There's a strict protocol for how to slurp, and odd language for describing coffee, but there are no pretenses in the cupping room. This is where we try to discover — with no help but our own senses — which beans will make people really happy. Is this Ethiopian sample best suited for brewed coffee? Or will it end up in an espresso blend? Should we make this Nicaraguan bean a medium roast or dark? Sampling coffee, “cupping,” is akin to tasting wine. You take years of experience to develop your palate, and you still learn something new every day. See our coffee list for the results.

Krums Corners

Green(s) Space and Country Air

We first started roasting in the back of our State Street espresso bar. We were cozy enough in those days, crammed in with cafe patrons and coworkers. Eventually we schlepped our roasting gear up the road to Krums Corners, a modest parcel of farmland with a few old buildings. We gutted the main structure and renovated it green, incorporating radiant floor heat, soy-based insulation, and free energy from passive solar gain. The move to Krums created space for roasting and cupping, as well as storage of coffee greens and local organic milk.

Shipping

Shipping Center

Fresh-roasted beans travel about 10 feet from the roasting room to the packaging area, where your one- and five-pound bags are packed, sealed, and labeled by hand.

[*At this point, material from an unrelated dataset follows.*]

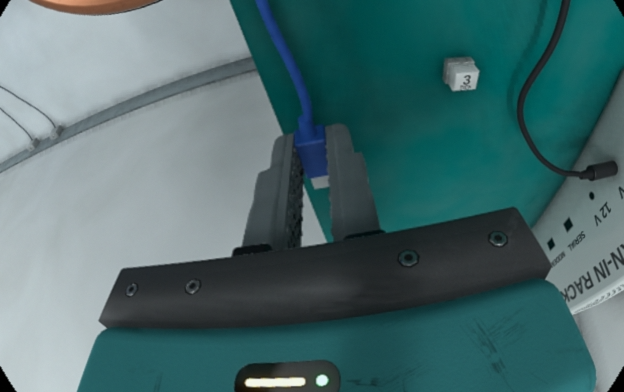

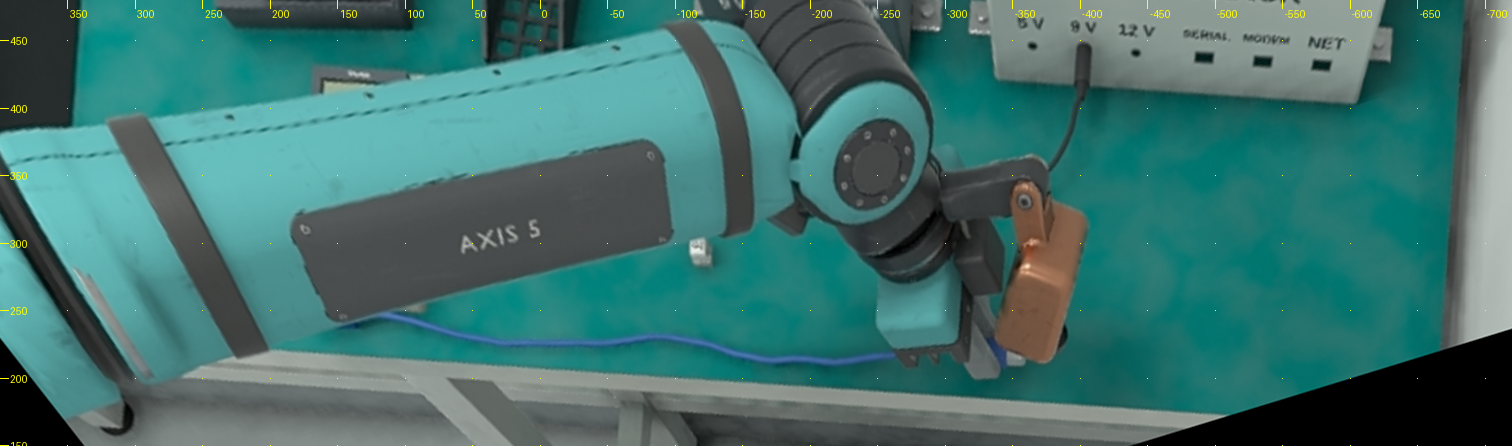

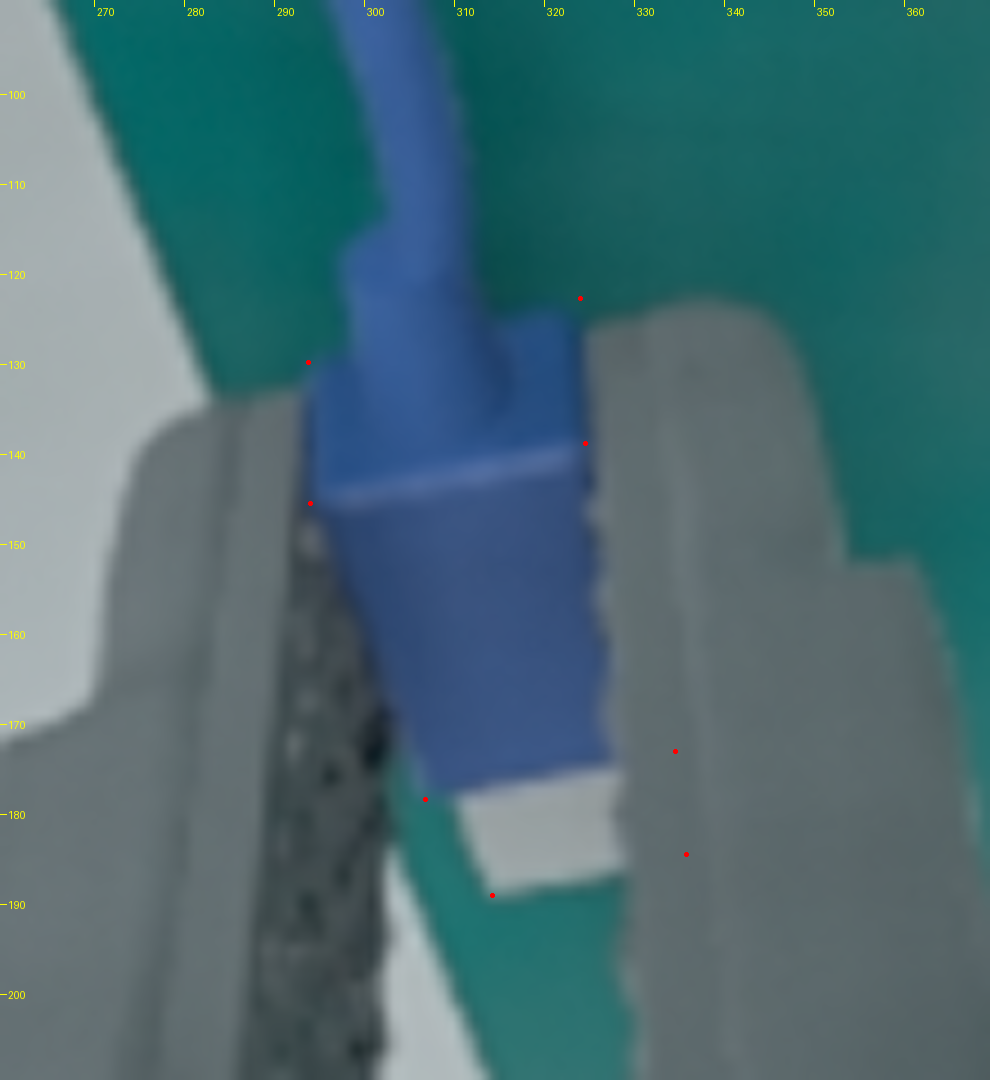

The small gang in our shipping department fulfills web and phone orders daily by personally handing boxes to the UPS driver. The whole process is certified organic, meaning that organic beans are handled separately from the rest, maintaining the integrity of the chain from grower to consumer.

Machine Shop

Espresso Machine Shop

Old espresso machines never die, they just go to Krums. That's Krums Corners, where Master Technician Tomas Reyer plays Florence Nightingale to weary and wounded cafe appliances. Thousands of espresso shots under boiling steam pressure force even the sturdiest machines to revolt once in a while. Then customers freak out, so baristas freak out, which agitates managers, and so on down the line until Tomas swoops in with a healthy dose of anti-establishment cynicism to distract the crowd while he installs a replacement machine and steals the broken one for some R&R on the farm.